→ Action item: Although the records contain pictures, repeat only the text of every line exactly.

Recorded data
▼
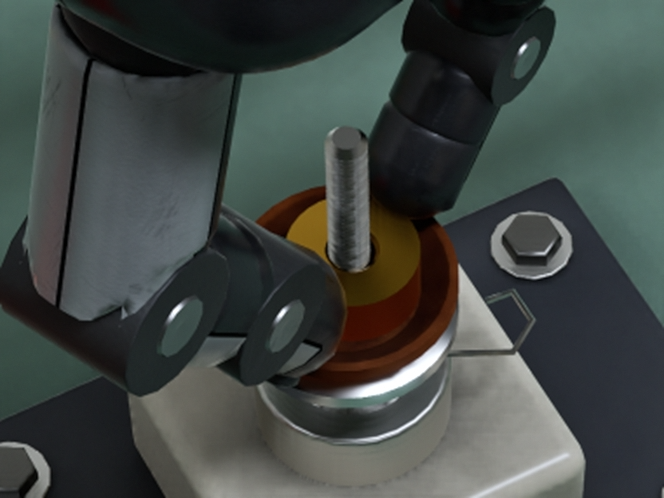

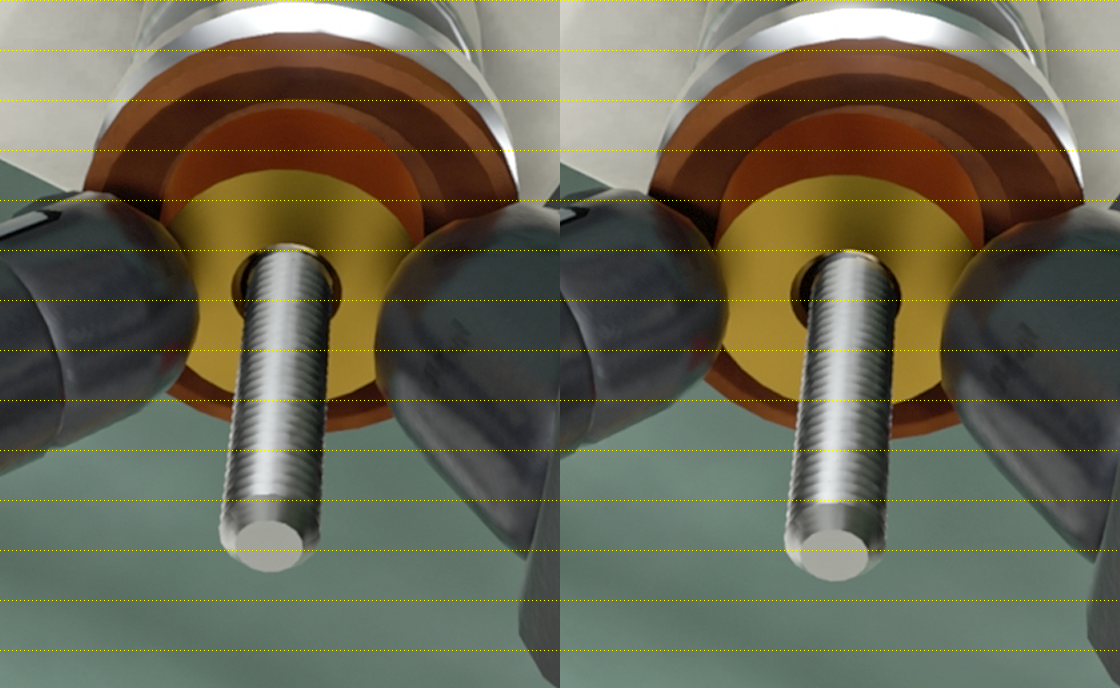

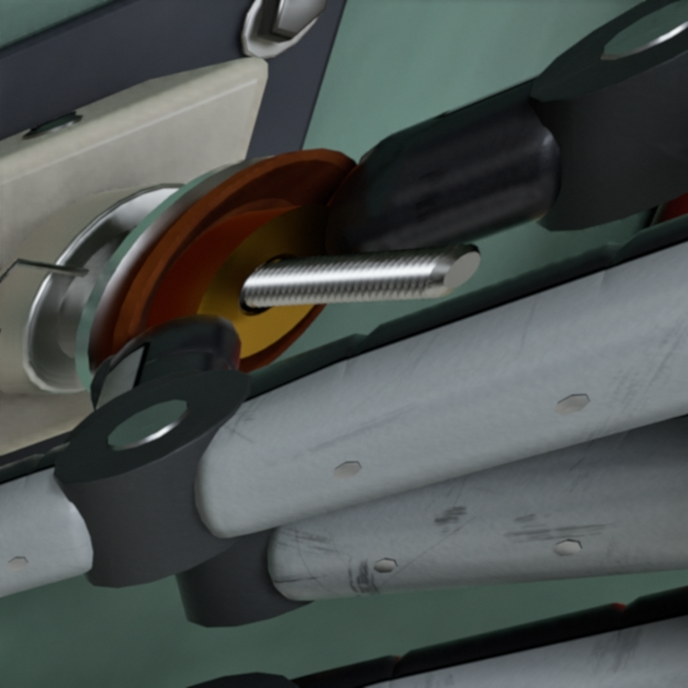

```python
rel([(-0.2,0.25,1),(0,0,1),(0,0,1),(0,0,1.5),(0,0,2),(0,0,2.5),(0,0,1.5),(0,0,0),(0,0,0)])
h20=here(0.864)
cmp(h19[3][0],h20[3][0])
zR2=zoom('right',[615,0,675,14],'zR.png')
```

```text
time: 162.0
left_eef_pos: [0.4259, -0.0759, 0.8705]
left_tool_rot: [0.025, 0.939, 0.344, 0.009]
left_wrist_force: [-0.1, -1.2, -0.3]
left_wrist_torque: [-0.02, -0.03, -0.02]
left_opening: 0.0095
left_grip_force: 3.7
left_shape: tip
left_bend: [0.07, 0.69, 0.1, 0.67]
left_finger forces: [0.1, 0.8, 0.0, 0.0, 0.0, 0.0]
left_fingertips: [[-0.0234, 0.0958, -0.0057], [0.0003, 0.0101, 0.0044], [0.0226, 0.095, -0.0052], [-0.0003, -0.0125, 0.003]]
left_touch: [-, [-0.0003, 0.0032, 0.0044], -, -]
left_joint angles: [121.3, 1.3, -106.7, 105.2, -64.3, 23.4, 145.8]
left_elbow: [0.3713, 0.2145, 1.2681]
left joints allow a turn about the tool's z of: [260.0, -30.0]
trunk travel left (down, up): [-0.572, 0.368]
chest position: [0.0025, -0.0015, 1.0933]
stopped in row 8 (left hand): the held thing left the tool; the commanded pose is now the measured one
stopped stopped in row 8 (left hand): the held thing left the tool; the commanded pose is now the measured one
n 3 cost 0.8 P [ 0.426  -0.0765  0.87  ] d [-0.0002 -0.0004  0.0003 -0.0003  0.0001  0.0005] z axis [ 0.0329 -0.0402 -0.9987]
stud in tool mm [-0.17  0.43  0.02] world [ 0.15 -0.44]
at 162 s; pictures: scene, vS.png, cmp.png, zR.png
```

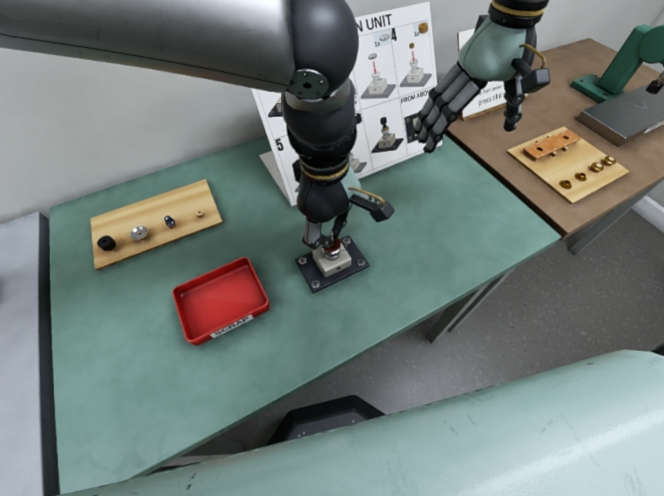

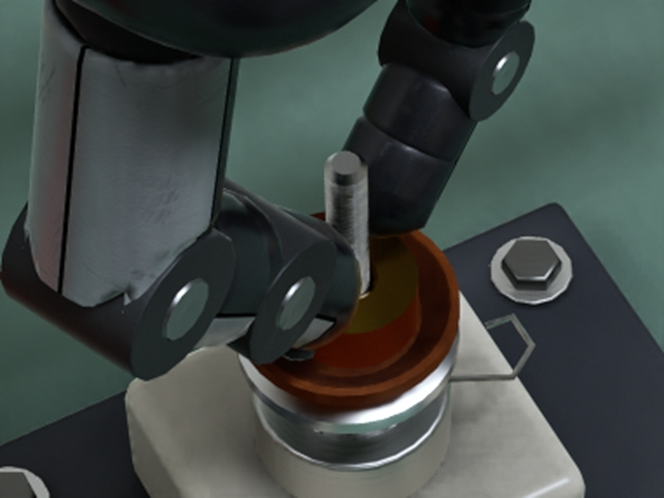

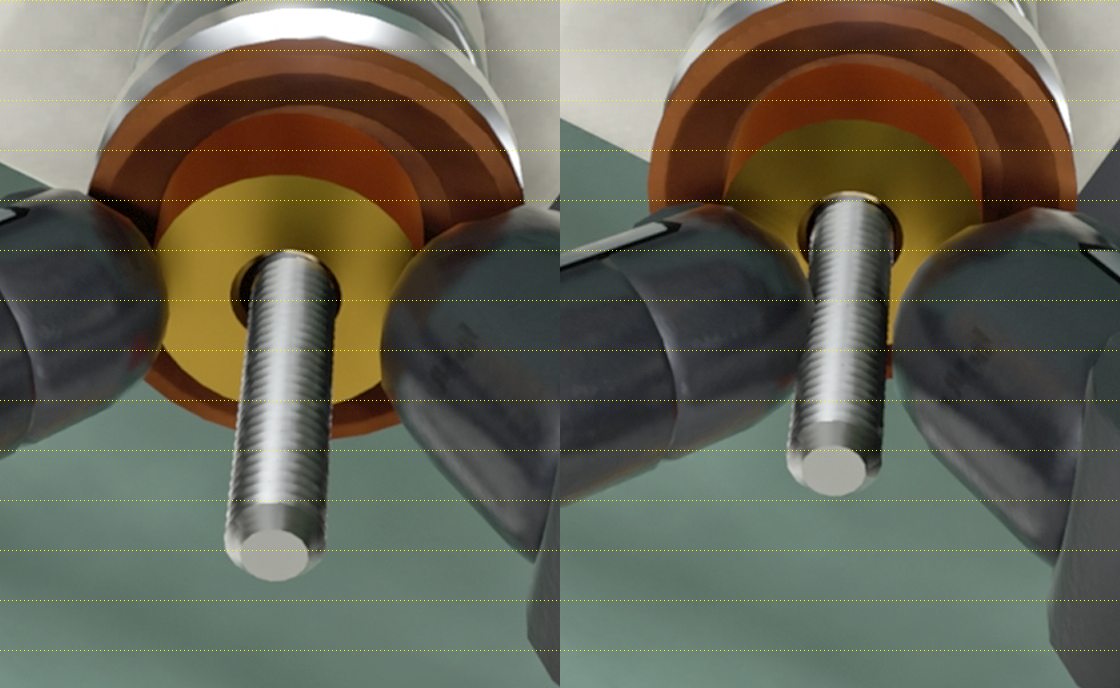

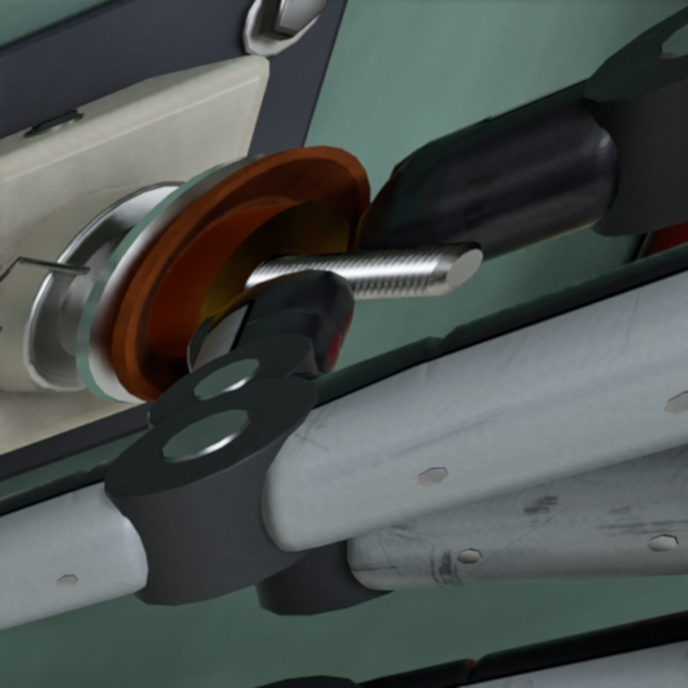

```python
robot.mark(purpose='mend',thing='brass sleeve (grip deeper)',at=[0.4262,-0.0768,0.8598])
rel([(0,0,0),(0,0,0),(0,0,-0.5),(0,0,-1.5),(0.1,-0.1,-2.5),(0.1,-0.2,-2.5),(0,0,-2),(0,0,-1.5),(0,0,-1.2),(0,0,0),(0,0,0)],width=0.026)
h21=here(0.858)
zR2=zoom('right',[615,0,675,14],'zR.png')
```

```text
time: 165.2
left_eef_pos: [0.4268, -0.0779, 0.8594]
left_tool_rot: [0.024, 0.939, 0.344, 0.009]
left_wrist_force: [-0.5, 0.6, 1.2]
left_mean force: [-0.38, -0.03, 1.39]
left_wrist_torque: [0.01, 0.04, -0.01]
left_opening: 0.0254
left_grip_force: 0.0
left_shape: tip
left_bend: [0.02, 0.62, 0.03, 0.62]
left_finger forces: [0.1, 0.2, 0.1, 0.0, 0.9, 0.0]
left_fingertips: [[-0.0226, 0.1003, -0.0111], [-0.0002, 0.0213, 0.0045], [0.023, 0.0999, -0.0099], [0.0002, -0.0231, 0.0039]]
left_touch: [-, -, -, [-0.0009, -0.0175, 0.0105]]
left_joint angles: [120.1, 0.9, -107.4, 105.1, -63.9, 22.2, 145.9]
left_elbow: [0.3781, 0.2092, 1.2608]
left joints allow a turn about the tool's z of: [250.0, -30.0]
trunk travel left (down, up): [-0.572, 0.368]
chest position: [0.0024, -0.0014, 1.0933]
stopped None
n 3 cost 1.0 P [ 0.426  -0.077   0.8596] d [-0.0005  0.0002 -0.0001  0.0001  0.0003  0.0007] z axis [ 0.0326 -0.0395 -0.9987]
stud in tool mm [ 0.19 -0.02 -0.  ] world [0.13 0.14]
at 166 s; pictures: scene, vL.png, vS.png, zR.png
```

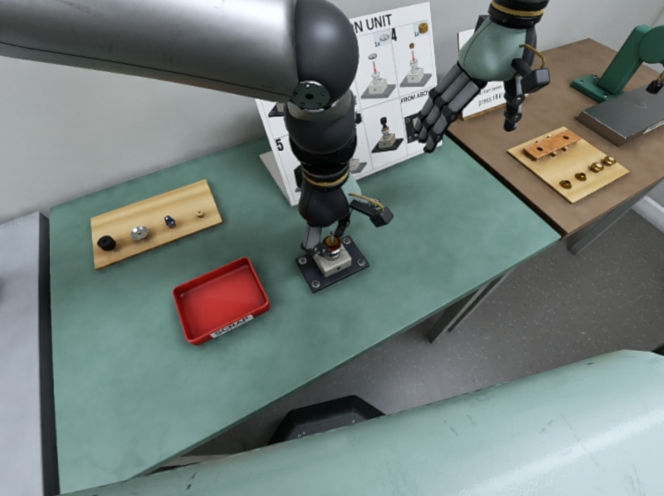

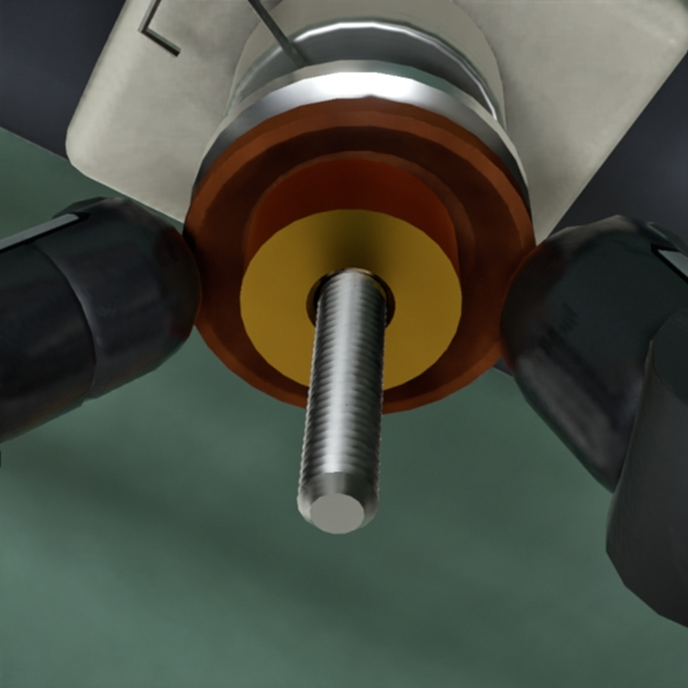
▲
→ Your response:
```python
rel([(-0.2,0.25,1),(0,0,1),(0,0,1),(0,0,1.5),(0,0,2),(0,0,2.5),(0,0,1.5),(0,0,0),(0,0,0)])
h20=here(0.864)
cmp(h19[3][0],h20[3][0])
zR2=zoom('right',[615,0,675,14],'zR.png')
```

```text
time: 162.0
left_eef_pos: [0.4259, -0.0759, 0.8705]
left_tool_rot: [0.025, 0.939, 0.344, 0.009]
left_wrist_force: [-0.1, -1.2, -0.3]
left_wrist_torque: [-0.02, -0.03, -0.02]
left_opening: 0.0095
left_grip_force: 3.7
left_shape: tip
left_bend: [0.07, 0.69, 0.1, 0.67]
left_finger forces: [0.1, 0.8, 0.0, 0.0, 0.0, 0.0]
left_fingertips: [[-0.0234, 0.0958, -0.0057], [0.0003, 0.0101, 0.0044], [0.0226, 0.095, -0.0052], [-0.0003, -0.0125, 0.003]]
left_touch: [-, [-0.0003, 0.0032, 0.0044], -, -]
left_joint angles: [121.3, 1.3, -106.7, 105.2, -64.3, 23.4, 145.8]
left_elbow: [0.3713, 0.2145, 1.2681]
left joints allow a turn about the tool's z of: [260.0, -30.0]
trunk travel left (down, up): [-0.572, 0.368]
chest position: [0.0025, -0.0015, 1.0933]
stopped in row 8 (left hand): the held thing left the tool; the commanded pose is now the measured one
stopped stopped in row 8 (left hand): the held thing left the tool; the commanded pose is now the measured one
n 3 cost 0.8 P [ 0.426  -0.0765  0.87  ] d [-0.0002 -0.0004  0.0003 -0.0003  0.0001  0.0005] z axis [ 0.0329 -0.0402 -0.9987]
stud in tool mm [-0.17  0.43  0.02] world [ 0.15 -0.44]
at 162 s; pictures: scene, vS.png, cmp.png, zR.png
```





```python
robot.mark(purpose='mend',thing='brass sleeve (grip deeper)',at=[0.4262,-0.0768,0.8598])
rel([(0,0,0),(0,0,0),(0,0,-0.5),(0,0,-1.5),(0.1,-0.1,-2.5),(0.1,-0.2,-2.5),(0,0,-2),(0,0,-1.5),(0,0,-1.2),(0,0,0),(0,0,0)],width=0.026)
h21=here(0.858)
zR2=zoom('right',[615,0,675,14],'zR.png')
```

```text
time: 165.2
left_eef_pos: [0.4268, -0.0779, 0.8594]
left_tool_rot: [0.024, 0.939, 0.344, 0.009]
left_wrist_force: [-0.5, 0.6, 1.2]
left_mean force: [-0.38, -0.03, 1.39]
left_wrist_torque: [0.01, 0.04, -0.01]
left_opening: 0.0254
left_grip_force: 0.0
left_shape: tip
left_bend: [0.02, 0.62, 0.03, 0.62]
left_finger forces: [0.1, 0.2, 0.1, 0.0, 0.9, 0.0]
left_fingertips: [[-0.0226, 0.1003, -0.0111], [-0.0002, 0.0213, 0.0045], [0.023, 0.0999, -0.0099], [0.0002, -0.0231, 0.0039]]
left_touch: [-, -, -, [-0.0009, -0.0175, 0.0105]]
left_joint angles: [120.1, 0.9, -107.4, 105.1, -63.9, 22.2, 145.9]
left_elbow: [0.3781, 0.2092, 1.2608]
left joints allow a turn about the tool's z of: [250.0, -30.0]
trunk travel left (down, up): [-0.572, 0.368]
chest position: [0.0024, -0.0014, 1.0933]
stopped None
n 3 cost 1.0 P [ 0.426  -0.077   0.8596] d [-0.0005  0.0002 -0.0001  0.0001  0.0003  0.0007] z axis [ 0.0326 -0.0395 -0.9987]
stud in tool mm [ 0.19 -0.02 -0.  ] world [0.13 0.14]
at 166 s; pictures: scene, vL.png, vS.png, zR.png
```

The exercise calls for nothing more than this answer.